In Ex parte Bowles, 164 Md. 318, 165 A. 169, (1933), this Court stated:

"Criminal contempts of court embrace all acts committed against the majesty of the law or the dignity of the court, and the primary and controlling object sought to be obtained by punishment of such offenders is the vindication of public authority, of which the court is the embodiment, represented at any given time by the presiding judge."

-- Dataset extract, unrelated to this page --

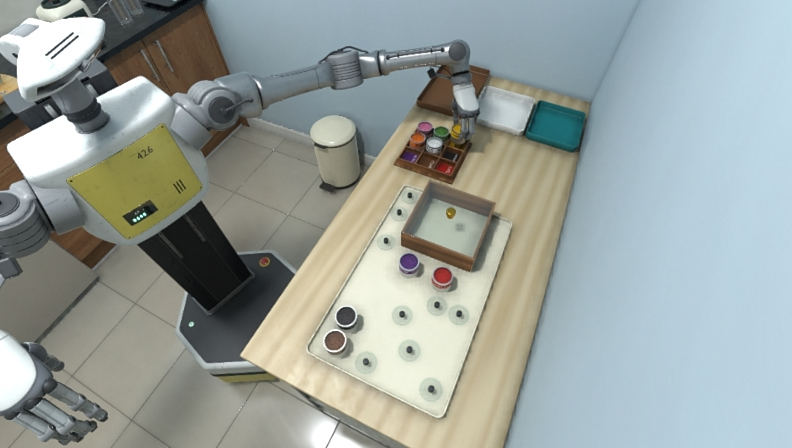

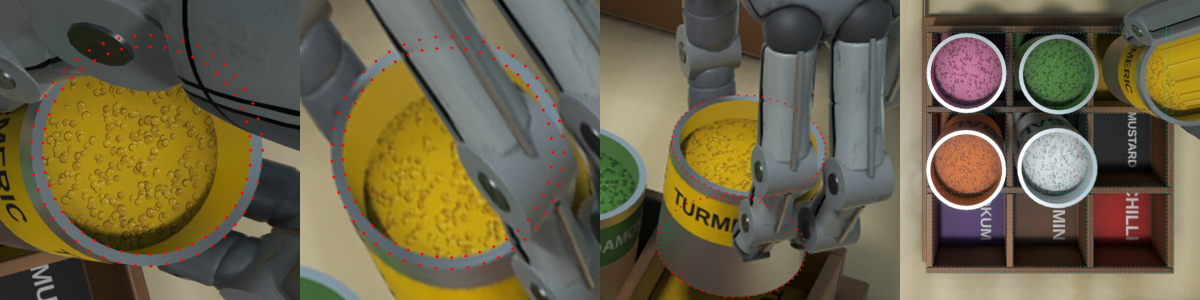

Id. at 330, 165 A. at 174. (citing Coons v. State, 191 Ind. 580, 134 N.E. 194, 198, 20 A.L.R. 900 (1922)). Criminal contempt also may be utilized when the public authority is being used to enforce a court order forbidding or requiring acts for the benefit of a party. See generally Kelly v. Montebello Park Co., 141 Md. 194, 118 A. 600, (1922). What is sought to be guarded against is an inability to comply caused by a deliberate effort or a wilful act of commission or omission and committed with the knowledge that it would frustrate the order of the court. State v.Roll & Scholl, 267 Md. 714, 730, 298 A.2d 867, 877 (1973). Commenting, in that case, on the necessity of this "weapon," this Court stated:

Being manned by mortals ... our judicial system is not perfect; but the efforts to improve should not be impeded by abusive, contemptuous behavior designed to bully, insult, ignore, frustrate and paralyze the judicial process. Such deeds are at war with our concept of justice under the law and must be eliminated.
One weapon in the court's arsenal useful in defending its dignity is the power to punish for contempt. But the magnitude of its force demands care and discretion in its use so as to avoid arbitrary, capricious or oppressive application of this power. The contempt power has stood as a sentry at the citadel of justice for a very long time and it is probably because of this antiquity that its modern day application is sometimes misunderstood and often confused.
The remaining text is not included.